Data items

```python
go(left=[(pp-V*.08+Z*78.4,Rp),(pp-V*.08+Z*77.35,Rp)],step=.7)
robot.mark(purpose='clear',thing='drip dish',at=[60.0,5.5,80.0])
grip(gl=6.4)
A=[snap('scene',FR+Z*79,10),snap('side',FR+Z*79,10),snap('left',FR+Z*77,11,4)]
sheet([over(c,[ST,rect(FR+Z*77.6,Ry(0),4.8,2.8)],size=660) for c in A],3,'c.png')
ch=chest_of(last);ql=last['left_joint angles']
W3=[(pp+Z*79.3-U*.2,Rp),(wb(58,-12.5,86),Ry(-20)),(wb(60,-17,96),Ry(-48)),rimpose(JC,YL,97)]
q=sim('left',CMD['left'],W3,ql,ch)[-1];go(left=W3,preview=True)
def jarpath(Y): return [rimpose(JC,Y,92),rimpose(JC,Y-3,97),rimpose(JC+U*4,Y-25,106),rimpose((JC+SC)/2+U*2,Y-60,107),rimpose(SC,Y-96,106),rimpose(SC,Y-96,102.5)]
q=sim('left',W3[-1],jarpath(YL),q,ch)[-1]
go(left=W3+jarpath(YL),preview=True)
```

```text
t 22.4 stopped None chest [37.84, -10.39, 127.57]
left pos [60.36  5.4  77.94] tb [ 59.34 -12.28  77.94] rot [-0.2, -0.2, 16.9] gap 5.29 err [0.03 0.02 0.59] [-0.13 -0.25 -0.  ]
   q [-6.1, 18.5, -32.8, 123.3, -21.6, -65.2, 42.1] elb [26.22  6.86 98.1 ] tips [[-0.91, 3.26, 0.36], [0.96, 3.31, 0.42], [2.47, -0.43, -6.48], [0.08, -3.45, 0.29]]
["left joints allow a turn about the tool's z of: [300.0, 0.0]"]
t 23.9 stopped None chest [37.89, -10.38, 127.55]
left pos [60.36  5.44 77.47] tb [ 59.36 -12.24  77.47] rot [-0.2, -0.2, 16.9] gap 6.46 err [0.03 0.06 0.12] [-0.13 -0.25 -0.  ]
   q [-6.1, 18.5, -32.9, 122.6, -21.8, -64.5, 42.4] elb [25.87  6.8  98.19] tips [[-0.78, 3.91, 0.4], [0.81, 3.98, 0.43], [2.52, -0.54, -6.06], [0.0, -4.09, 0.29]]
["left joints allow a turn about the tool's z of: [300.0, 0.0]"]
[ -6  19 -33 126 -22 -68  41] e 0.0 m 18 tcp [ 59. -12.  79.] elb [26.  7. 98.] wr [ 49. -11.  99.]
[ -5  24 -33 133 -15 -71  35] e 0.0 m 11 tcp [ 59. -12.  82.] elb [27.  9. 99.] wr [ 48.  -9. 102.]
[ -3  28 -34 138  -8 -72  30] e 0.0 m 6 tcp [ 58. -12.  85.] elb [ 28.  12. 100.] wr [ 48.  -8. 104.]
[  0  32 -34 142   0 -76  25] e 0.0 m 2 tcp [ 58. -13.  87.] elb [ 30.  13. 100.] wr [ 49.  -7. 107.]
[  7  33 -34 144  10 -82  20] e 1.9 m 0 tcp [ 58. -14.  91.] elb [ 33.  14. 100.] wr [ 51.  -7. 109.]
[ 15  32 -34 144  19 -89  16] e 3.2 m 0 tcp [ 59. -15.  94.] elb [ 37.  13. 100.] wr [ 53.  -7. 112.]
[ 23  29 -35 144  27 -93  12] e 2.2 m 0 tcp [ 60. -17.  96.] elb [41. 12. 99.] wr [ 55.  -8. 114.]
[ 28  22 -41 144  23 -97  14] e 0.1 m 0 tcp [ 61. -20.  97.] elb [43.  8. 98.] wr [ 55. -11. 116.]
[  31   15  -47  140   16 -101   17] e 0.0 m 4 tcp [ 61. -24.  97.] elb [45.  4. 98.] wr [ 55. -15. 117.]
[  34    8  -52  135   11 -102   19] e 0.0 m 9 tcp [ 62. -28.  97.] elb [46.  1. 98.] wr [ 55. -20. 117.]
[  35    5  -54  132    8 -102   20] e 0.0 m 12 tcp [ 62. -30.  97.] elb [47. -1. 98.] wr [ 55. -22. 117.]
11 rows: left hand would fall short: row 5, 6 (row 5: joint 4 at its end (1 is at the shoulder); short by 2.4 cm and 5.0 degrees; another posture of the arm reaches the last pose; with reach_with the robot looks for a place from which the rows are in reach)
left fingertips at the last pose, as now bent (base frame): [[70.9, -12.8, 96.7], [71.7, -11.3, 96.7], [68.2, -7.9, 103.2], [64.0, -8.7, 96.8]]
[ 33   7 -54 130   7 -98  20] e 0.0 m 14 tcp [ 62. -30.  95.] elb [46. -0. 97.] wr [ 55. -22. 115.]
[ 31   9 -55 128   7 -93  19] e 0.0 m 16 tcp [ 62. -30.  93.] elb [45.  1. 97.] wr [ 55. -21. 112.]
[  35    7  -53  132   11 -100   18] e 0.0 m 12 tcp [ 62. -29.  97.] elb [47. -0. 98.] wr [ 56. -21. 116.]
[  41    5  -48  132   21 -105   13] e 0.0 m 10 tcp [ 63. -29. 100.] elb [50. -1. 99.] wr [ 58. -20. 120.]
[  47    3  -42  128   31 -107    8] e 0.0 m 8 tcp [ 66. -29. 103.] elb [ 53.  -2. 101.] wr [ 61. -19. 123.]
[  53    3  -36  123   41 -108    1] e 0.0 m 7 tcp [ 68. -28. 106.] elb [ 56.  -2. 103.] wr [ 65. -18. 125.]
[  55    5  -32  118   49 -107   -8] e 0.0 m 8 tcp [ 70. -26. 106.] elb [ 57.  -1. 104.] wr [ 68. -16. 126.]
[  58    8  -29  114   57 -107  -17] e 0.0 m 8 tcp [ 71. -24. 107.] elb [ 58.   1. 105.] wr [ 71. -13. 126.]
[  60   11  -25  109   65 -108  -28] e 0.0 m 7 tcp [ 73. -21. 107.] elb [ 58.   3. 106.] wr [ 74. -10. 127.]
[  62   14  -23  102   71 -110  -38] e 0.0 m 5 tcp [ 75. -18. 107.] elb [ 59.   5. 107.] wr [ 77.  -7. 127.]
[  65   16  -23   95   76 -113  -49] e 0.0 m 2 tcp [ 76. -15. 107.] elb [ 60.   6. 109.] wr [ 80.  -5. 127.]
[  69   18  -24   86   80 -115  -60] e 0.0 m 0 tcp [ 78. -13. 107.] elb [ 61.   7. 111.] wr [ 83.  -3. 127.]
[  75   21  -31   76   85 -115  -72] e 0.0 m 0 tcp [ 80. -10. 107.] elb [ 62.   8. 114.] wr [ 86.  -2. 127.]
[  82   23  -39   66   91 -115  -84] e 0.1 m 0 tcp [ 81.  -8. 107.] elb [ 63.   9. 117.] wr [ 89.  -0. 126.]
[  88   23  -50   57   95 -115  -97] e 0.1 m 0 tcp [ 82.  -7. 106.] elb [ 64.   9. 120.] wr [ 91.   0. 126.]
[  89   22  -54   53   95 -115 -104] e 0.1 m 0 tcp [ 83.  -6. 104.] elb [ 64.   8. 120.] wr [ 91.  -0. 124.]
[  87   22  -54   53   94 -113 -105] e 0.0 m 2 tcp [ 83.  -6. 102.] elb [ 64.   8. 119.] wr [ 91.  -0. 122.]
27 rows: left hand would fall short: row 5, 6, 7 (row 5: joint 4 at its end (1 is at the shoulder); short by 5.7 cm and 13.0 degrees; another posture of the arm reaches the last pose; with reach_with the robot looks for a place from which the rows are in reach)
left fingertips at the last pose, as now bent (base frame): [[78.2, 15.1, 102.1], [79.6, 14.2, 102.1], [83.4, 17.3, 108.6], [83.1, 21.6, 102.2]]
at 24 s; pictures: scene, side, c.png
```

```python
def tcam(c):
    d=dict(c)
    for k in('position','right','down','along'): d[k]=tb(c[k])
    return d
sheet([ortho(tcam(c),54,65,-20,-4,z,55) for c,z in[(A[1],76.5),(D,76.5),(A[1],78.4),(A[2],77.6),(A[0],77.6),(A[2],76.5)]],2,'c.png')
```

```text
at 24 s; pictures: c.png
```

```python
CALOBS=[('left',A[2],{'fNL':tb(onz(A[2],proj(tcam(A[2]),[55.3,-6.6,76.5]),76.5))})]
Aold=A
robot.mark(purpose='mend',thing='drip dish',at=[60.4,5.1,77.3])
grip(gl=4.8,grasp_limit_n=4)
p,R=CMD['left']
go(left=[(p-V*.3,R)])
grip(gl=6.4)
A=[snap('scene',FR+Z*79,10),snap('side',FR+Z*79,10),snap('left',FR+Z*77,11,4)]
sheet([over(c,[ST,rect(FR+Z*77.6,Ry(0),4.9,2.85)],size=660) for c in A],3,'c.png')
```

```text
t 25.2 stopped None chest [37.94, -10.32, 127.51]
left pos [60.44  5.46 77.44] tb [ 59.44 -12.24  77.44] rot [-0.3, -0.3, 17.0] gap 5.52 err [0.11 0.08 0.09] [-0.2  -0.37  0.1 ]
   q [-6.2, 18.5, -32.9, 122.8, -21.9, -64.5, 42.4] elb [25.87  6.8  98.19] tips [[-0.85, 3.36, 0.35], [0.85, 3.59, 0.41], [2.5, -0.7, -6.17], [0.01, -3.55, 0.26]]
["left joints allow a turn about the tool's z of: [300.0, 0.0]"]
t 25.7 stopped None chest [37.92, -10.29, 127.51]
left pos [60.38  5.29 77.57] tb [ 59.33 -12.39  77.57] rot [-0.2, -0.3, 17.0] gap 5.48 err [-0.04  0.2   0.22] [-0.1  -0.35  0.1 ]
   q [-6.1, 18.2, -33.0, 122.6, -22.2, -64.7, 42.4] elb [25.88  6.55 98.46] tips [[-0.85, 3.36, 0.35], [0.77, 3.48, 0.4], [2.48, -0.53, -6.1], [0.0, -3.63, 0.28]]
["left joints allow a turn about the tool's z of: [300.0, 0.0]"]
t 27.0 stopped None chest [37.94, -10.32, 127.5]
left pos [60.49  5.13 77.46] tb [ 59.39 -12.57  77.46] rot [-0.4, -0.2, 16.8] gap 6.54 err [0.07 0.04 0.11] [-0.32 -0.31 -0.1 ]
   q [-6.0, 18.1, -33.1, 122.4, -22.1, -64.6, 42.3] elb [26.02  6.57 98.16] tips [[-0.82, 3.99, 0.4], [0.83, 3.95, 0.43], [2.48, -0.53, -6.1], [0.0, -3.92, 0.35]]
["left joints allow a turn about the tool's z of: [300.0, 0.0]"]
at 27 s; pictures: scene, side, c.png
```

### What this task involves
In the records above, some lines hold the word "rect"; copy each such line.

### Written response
sheet([over(c,[ST,rect(FR+Z*77.6,Ry(0),4.8,2.8)],size=660) for c in A],3,'c.png')
sheet([over(c,[ST,rect(FR+Z*77.6,Ry(0),4.9,2.85)],size=660) for c in A],3,'c.png')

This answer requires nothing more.